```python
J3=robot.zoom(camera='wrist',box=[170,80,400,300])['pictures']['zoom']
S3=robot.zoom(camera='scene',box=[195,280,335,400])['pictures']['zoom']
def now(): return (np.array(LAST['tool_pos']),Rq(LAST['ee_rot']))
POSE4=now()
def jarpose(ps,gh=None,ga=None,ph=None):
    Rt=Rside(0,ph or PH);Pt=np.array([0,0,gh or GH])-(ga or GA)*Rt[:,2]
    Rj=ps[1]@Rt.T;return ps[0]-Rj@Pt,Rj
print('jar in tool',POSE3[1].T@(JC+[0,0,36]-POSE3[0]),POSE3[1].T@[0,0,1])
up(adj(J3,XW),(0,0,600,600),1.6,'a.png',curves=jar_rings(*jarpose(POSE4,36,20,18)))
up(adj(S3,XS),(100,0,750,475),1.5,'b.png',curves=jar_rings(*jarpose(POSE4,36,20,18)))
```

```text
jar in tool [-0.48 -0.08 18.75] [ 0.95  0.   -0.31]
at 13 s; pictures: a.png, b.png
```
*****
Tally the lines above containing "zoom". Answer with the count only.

2